Dusty Old Creeds and Why We Should Care About Them

Confession of Faith Dusty Old Why Should I Care

From Kenny: This is a guest post written by my good friend, Tim Price. For the next few months, Tim will be guest-posting on my blog about historical theology, particularly in the tradition of Westminster, and why on Earth anybody in our generation should care. The posts will be practical and engaging, not churchy and boring. I hope you all enjoy!

When we find ourselves stumped by different elements of the Bible and our faith, who do we as Christians ask for advice from? Our friends, maybe our parents, usually leave us feeling inadequately informed. Pastors? They’re well equipped to help us, but unfortunately hardly that readily available to us. Our friends, parents, and pastors are great, but they can’t always help.

You ever think about reading an historical confession?

When I think of a confession of faith, my first reaction is, “Whatever dude. Sure it’s important to some people (like ancient crusty men in robes) but I don’t really care.” Like, can’t I just listen to a Tim Keller Podcast?

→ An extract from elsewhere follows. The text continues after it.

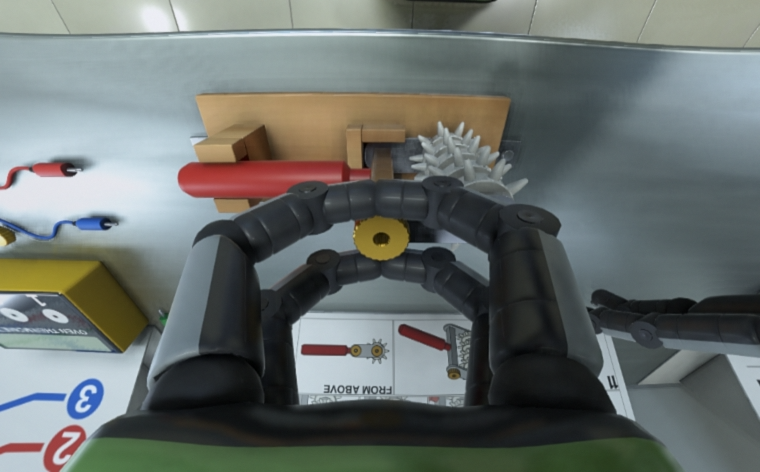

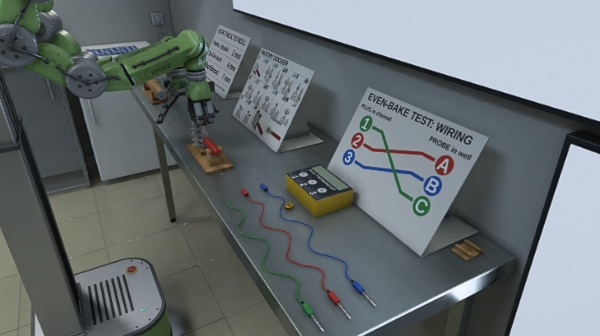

And when I think about writing about a confession of faith in order to convince modern thinkers that it is still important to us today, I cringe. I cringe because I want you to like me, to be enthralled with what I have to say immediately. And let’s be honest, for the average Facebook article reader, words like “Church Creed” and “Confession” are more than a turn off.

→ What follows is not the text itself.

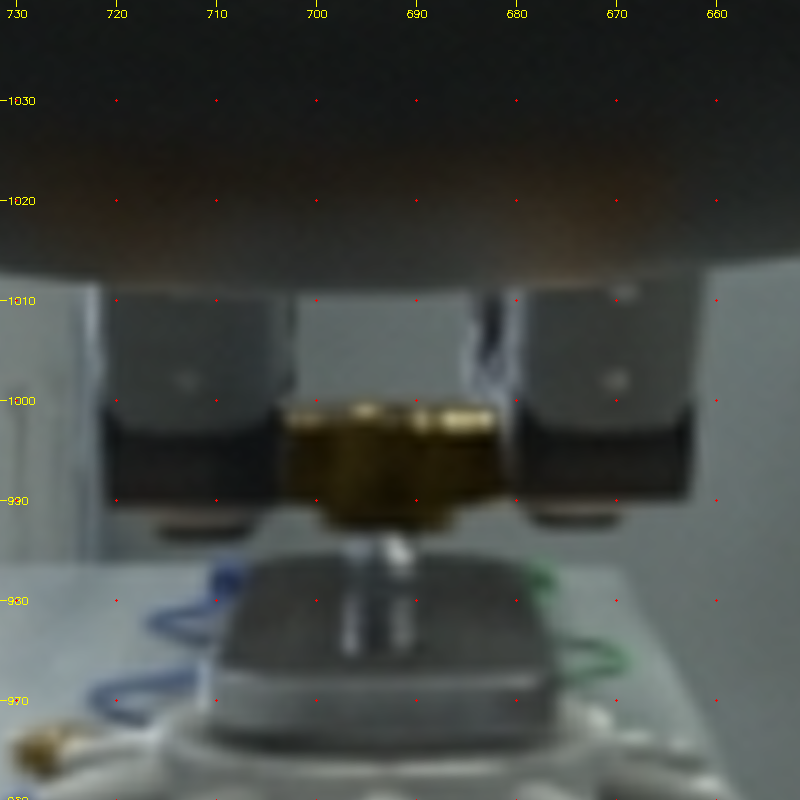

This might have a lot to do with today’s way of thinking skeptically about anything said from a place of authority. Many of us tend not to trust authority. I certainly hate authority, at least subconsciously I do. I feel that we have cultivated and grown into this idea that we are not “free” until we are completely void of authority.

Growing up I was more than rebellious. My two favorite movies being The Gladiator and The Patriot, I somehow came to think it was my purpose in life to overthrow a tyrant or at least fight in an epic battle to the death at some point in my life. However this attitude came about, I know I’m not the only one.

Maybe you don’t think as dramatically as I do, but the point still stands that we disagree with authoritative figures for the sake of it. It is attractive to us. And the attitude has affected our entire worldview.

Of course this plays into reading ancient theological texts written by crusty old men, (who we assume were only writing it to maintain control over a population). It’s not easy, but changing the way I think about authority has changed my view about many things, confessions of faith being one of the few.

For now, I’m just sayin’ that compared to where we get our usual info, it might be worth looking into a document that was prepared by 120 pastor-theologians who spent their entire lives immersed in the Bible so that they might give the Church a solid theological rock to stand on.

What do you think? Click here to tell us.

3 Responses to Dusty Old Creeds and Why We Should Care About Them

  1. Jason Piland August 27, 2013 at 8:19 am #

    I’m reading Carl Truman’s “The Creedal Imerative” right now, a defense of Confessionalism. He makes a great point that every Christian and church has a creed or confession. They all have a way that they interpret and understand the Bible. The problem is that those confessions are not written down–they cannot be critiqued! Reformed confessions are written, public, and available for critique; and boy are they critiqued! As a result of those critiques, we have been able to refine and better our theology. But a church that says “no creed but the Bible” misses out a lot from not having a creed–they miss the opportunity to be challenged, to give a defense, and to find where they are weak. If all Christians could be honest and straightforward about what they confess, I believe that every denomination would learn and grow from the process.